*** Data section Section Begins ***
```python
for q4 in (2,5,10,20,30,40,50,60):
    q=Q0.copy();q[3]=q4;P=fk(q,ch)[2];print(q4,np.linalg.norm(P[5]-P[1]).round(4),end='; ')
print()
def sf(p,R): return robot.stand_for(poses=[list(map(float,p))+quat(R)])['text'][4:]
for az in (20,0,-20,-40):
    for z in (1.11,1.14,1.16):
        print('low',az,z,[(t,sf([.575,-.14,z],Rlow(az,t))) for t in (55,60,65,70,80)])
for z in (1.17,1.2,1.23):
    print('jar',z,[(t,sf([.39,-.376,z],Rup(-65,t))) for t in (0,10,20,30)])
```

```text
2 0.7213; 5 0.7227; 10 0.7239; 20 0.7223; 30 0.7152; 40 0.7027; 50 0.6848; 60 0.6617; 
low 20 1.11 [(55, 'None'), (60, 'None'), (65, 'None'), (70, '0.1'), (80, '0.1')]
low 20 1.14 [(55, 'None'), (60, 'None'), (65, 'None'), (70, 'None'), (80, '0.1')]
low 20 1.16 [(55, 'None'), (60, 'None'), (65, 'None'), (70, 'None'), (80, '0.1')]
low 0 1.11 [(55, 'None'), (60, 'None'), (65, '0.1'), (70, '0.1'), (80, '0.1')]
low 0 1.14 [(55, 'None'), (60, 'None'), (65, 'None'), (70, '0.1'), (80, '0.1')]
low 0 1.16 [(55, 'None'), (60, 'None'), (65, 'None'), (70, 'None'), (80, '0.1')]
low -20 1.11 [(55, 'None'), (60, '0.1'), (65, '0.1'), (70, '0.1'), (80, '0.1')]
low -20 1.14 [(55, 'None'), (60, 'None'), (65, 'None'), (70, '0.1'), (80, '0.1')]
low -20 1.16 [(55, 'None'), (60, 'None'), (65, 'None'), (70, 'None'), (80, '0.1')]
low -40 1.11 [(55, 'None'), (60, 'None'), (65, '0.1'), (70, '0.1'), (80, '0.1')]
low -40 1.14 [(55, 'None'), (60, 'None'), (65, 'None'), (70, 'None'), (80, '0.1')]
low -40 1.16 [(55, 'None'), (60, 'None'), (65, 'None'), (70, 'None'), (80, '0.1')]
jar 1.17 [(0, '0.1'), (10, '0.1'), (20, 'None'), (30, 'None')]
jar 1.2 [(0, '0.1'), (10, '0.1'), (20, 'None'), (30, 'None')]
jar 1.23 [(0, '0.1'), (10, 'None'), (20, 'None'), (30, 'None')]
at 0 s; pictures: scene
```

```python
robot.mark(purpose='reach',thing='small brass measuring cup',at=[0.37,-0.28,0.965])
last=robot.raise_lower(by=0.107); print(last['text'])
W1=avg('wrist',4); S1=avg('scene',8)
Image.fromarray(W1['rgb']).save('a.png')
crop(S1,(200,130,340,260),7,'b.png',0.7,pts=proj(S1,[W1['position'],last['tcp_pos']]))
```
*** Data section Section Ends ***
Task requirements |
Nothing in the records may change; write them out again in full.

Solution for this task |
```python
for q4 in (2,5,10,20,30,40,50,60):
    q=Q0.copy();q[3]=q4;P=fk(q,ch)[2];print(q4,np.linalg.norm(P[5]-P[1]).round(4),end='; ')
print()
def sf(p,R): return robot.stand_for(poses=[list(map(float,p))+quat(R)])['text'][4:]
for az in (20,0,-20,-40):
    for z in (1.11,1.14,1.16):
        print('low',az,z,[(t,sf([.575,-.14,z],Rlow(az,t))) for t in (55,60,65,70,80)])
for z in (1.17,1.2,1.23):
    print('jar',z,[(t,sf([.39,-.376,z],Rup(-65,t))) for t in (0,10,20,30)])
```

```text
2 0.7213; 5 0.7227; 10 0.7239; 20 0.7223; 30 0.7152; 40 0.7027; 50 0.6848; 60 0.6617; 
low 20 1.11 [(55, 'None'), (60, 'None'), (65, 'None'), (70, '0.1'), (80, '0.1')]
low 20 1.14 [(55, 'None'), (60, 'None'), (65, 'None'), (70, 'None'), (80, '0.1')]
low 20 1.16 [(55, 'None'), (60, 'None'), (65, 'None'), (70, 'None'), (80, '0.1')]
low 0 1.11 [(55, 'None'), (60, 'None'), (65, '0.1'), (70, '0.1'), (80, '0.1')]
low 0 1.14 [(55, 'None'), (60, 'None'), (65, 'None'), (70, '0.1'), (80, '0.1')]
low 0 1.16 [(55, 'None'), (60, 'None'), (65, 'None'), (70, 'None'), (80, '0.1')]
low -20 1.11 [(55, 'None'), (60, '0.1'), (65, '0.1'), (70, '0.1'), (80, '0.1')]
low -20 1.14 [(55, 'None'), (60, 'None'), (65, 'None'), (70, '0.1'), (80, '0.1')]
low -20 1.16 [(55, 'None'), (60, 'None'), (65, 'None'), (70, 'None'), (80, '0.1')]
low -40 1.11 [(55, 'None'), (60, 'None'), (65, '0.1'), (70, '0.1'), (80, '0.1')]
low -40 1.14 [(55, 'None'), (60, 'None'), (65, 'None'), (70, 'None'), (80, '0.1')]
low -40 1.16 [(55, 'None'), (60, 'None'), (65, 'None'), (70, 'None'), (80, '0.1')]
jar 1.17 [(0, '0.1'), (10, '0.1'), (20, 'None'), (30, 'None')]
jar 1.2 [(0, '0.1'), (10, '0.1'), (20, 'None'), (30, 'None')]
jar 1.23 [(0, '0.1'), (10, 'None'), (20, 'None'), (30, 'None')]
at 0 s; pictures: scene
```

```python
robot.mark(purpose='reach',thing='small brass measuring cup',at=[0.37,-0.28,0.965])
last=robot.raise_lower(by=0.107); print(last['text'])
W1=avg('wrist',4); S1=avg('scene',8)
Image.fromarray(W1['rgb']).save('a.png')
crop(S1,(200,130,340,260),7,'b.png',0.7,pts=proj(S1,[W1['position'],last['tcp_pos']]))
```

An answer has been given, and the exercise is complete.